Take the example of $\mathbf{3} \otimes \mathbf{3}$. In $\mathbf{3}$ you have weights $-2$, $0$, and $2$, so in the tensor product, the possible weights are $-4$, $-2$, $0$, $2$, and $4$ and the dimensions of the eigenspaces are $1$, $2$, $3$, $2$, and $1$. The weight vector of weight $4$ generates a subrepresentation $\mathbf{5}$, which has one weight vector for each of the listed weights. So in the complement, you get weights $-2$, $0$, and $2$ with dimensions $1$, $2$, and $1$. The highest of these gives you a subrepresentation $\mathbf{1}$ again including one of each of the weights, so there is just one copy of $\mathbf{0}$ left.

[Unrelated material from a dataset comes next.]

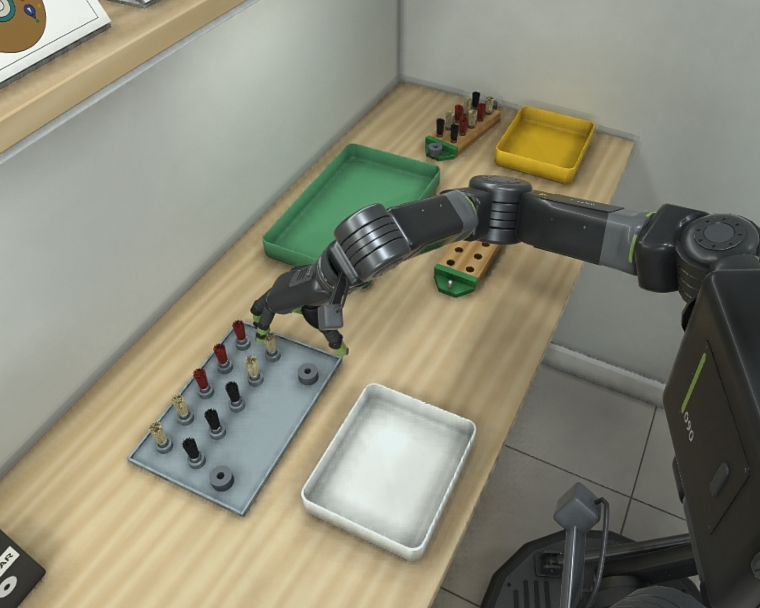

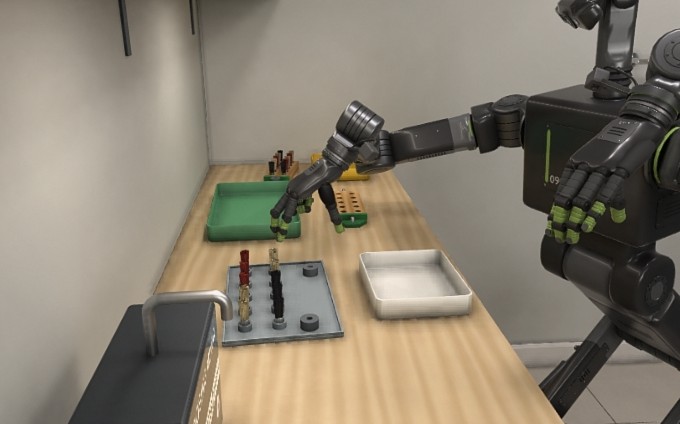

To describe the result in terms of symmetry, you observe that the weight vector of the maximal weight $4$ is the tensor product of a highest weight vector with itself, so this sits in $S^2\mathbf{3}$. Either counting dimensions or by direct analysis of the weights you can see that $S^2\mathbf{3} \cong \mathbf{5} \oplus \mathbf{1}$ and $\Lambda^2\mathbf{3} \cong \mathbf{3}$.

This works similarly for general tensor products $\mathbf{n} \otimes \mathbf{m}$ for $n \geq m$. This is isomorphic to $\mathbf{n+m-1} \oplus \dots \oplus \mathbf{n-m+1}$ with dimension decreasing by two in each step (so there are always $m$ summands). For $n=m$, things look similar as in the special case, $S^2\mathbf{n} = \mathbf{2n-1} \oplus \mathbf{2n-5} \oplus \dots$ and $\Lambda^2\mathbf{n} = \mathbf{2n-3} \oplus \mathbf{2n-7} \oplus \dots$ with dimensions going down in steps of $4$.

You can always construct higher tensor powers step by step, say $\mathbf{2}\otimes \mathbf{2} \otimes \mathbf{2} \cong (\mathbf{3} \oplus \mathbf{1})\otimes \mathbf{3} \cong (\mathbf{3} \otimes \mathbf{2}) \oplus \mathbf{2}$ and then the first summand splits as $\mathbf{4} \oplus \mathbf{2}$. However, this is just one possible way to “decompose according to symmetry”, since one has distinguished the first two factors. In fact, the canonical way to decompose higher tensor products is just into so-called isotypical components. Here this would be $\mathbf{2} \otimes \mathbf{2} \otimes \mathbf{2} \cong \mathbf{4} \oplus W$, where $W$ is an invariant subspace isomorphic to a direct sum of two copies of $\mathbf{2}$. However, there are various possible realizations for this isomorphism, none of which is canonical. the systematic way to deal with this is simultaneously decomposing as a representation of $\mathfrak{sl}(2,\mathbb{C})$ and the permutation group $\mathfrak{S}_3$. This indeed leads towards Young diagrams, which are also needed to deal with $SL(n,\mathbb{C})$ and hence with $SU(n)$. If you are looking for literature in that direction, I would recommend the book of Fulton and Harris on representation theory.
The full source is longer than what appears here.